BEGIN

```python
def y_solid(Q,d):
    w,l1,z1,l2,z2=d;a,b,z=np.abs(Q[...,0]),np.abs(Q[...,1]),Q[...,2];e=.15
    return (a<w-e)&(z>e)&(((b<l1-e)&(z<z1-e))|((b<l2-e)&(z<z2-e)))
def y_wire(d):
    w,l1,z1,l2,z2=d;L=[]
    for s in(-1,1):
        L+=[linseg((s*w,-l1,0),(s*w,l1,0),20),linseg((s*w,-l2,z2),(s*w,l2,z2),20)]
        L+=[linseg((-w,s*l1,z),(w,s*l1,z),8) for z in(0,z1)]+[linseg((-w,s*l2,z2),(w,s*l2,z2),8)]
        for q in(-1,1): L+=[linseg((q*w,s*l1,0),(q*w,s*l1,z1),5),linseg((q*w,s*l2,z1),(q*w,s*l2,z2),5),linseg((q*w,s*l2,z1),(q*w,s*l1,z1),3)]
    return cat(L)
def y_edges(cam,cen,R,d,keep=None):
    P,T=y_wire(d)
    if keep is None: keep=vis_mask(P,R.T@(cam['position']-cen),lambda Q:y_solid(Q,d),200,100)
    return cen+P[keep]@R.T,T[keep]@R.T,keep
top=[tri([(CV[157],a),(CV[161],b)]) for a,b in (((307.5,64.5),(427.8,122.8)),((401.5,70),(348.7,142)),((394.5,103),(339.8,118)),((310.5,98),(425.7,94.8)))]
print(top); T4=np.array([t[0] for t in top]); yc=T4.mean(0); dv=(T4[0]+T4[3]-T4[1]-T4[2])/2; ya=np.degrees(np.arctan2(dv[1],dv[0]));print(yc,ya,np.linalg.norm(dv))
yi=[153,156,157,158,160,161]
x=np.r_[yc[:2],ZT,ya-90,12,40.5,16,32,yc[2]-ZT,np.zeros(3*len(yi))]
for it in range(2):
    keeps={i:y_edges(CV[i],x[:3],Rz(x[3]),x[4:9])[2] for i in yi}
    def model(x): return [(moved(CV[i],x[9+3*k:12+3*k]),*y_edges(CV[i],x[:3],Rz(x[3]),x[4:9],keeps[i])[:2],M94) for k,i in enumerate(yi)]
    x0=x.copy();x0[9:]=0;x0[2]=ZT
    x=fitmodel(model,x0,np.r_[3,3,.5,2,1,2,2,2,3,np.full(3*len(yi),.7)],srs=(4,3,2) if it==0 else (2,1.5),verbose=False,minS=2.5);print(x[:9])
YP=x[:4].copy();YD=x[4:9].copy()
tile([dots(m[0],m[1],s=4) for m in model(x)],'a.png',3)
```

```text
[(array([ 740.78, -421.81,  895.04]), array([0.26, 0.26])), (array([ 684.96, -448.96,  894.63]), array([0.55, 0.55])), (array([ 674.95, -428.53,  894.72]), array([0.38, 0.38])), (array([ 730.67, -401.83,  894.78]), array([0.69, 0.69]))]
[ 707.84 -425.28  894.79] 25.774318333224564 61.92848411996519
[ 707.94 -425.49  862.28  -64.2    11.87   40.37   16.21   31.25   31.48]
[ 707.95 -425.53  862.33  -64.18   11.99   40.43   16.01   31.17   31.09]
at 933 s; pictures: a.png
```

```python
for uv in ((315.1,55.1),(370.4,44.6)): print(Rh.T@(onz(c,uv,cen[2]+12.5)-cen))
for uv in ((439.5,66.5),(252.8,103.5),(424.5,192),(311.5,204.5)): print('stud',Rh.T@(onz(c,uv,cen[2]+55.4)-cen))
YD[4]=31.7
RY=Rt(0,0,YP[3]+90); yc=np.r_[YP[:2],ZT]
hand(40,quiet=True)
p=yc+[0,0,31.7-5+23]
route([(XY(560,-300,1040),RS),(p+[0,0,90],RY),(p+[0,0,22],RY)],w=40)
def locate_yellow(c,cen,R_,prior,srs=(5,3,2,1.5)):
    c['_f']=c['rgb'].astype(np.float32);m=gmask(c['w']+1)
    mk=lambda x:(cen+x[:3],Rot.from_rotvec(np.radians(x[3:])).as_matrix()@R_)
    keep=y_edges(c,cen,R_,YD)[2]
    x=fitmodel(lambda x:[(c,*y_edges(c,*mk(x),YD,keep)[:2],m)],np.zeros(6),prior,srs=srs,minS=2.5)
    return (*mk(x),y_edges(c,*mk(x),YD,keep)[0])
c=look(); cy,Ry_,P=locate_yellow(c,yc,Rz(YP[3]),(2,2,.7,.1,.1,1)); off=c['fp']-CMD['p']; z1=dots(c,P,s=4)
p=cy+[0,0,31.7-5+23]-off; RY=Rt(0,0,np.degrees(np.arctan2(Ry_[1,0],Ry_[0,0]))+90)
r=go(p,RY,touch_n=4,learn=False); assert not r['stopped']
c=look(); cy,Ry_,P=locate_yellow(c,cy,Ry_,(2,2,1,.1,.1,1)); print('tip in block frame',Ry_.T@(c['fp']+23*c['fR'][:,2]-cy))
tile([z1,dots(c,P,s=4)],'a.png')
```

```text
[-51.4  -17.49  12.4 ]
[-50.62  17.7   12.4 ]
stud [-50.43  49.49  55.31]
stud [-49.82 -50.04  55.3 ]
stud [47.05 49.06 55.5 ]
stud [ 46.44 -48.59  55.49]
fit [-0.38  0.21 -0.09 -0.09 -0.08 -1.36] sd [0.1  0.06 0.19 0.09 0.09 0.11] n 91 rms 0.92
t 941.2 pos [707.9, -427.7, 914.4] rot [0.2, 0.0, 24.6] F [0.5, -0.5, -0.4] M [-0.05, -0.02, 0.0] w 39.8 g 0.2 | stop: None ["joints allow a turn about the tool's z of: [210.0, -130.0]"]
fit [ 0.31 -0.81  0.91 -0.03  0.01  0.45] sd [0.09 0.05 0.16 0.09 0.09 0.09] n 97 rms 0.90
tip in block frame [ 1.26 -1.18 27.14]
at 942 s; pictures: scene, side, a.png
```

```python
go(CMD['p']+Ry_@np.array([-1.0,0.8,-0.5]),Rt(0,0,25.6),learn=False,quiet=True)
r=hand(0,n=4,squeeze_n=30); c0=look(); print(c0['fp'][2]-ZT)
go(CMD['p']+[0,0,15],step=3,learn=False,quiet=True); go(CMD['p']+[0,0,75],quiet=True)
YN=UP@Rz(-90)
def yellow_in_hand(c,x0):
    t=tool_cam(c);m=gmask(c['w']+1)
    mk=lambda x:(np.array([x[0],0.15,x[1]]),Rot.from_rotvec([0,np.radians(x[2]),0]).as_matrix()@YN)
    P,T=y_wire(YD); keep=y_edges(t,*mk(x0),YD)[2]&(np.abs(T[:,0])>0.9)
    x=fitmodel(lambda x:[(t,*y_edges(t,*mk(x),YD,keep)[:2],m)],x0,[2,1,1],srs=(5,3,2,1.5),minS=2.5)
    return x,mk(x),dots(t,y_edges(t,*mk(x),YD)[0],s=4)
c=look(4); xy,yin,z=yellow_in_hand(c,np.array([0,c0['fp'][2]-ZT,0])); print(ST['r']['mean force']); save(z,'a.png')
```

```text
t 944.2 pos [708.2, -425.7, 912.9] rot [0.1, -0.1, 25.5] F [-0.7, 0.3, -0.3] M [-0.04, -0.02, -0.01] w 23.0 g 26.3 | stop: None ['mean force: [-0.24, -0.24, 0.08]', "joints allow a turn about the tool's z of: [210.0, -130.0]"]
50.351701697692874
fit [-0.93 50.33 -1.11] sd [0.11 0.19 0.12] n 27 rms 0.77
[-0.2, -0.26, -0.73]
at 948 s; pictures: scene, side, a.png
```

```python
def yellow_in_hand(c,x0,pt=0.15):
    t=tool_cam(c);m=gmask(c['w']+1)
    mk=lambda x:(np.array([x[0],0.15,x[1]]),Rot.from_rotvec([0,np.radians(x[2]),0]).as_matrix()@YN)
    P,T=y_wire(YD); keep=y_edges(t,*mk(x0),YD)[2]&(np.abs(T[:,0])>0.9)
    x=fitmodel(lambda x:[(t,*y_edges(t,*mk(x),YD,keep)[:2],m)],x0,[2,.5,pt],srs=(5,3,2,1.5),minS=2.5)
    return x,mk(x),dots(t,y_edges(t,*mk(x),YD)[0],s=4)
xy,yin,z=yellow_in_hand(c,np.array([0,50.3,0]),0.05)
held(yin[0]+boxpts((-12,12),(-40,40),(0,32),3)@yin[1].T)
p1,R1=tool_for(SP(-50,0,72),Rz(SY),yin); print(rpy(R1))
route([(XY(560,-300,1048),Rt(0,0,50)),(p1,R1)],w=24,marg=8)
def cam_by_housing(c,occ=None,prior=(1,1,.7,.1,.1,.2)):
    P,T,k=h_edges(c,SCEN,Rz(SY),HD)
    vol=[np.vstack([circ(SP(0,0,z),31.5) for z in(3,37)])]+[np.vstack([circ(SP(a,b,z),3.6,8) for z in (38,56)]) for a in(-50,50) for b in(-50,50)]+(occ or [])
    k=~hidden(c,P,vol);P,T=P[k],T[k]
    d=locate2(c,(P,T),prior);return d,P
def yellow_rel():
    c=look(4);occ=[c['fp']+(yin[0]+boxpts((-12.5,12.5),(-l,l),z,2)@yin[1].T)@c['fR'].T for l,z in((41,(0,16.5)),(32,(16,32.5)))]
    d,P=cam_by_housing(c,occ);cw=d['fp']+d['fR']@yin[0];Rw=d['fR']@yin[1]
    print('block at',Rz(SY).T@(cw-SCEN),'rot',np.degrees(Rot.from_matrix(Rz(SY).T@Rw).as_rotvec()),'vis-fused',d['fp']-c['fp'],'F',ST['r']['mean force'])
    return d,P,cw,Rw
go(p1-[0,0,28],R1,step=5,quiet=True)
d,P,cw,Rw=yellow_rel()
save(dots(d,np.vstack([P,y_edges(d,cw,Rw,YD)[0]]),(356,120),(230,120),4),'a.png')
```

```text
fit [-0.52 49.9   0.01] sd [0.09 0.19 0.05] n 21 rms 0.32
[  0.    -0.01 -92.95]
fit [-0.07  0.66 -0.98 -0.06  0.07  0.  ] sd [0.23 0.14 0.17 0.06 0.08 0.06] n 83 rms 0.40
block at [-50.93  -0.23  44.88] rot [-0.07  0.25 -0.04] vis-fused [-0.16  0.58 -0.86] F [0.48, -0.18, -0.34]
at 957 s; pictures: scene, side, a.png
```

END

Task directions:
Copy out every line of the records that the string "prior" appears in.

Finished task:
def locate_yellow(c,cen,R_,prior,srs=(5,3,2,1.5)):
    x=fitmodel(lambda x:[(c,*y_edges(c,*mk(x),YD,keep)[:2],m)],np.zeros(6),prior,srs=srs,minS=2.5)
def cam_by_housing(c,occ=None,prior=(1,1,.7,.1,.1,.2)):
    d=locate2(c,(P,T),prior);return d,P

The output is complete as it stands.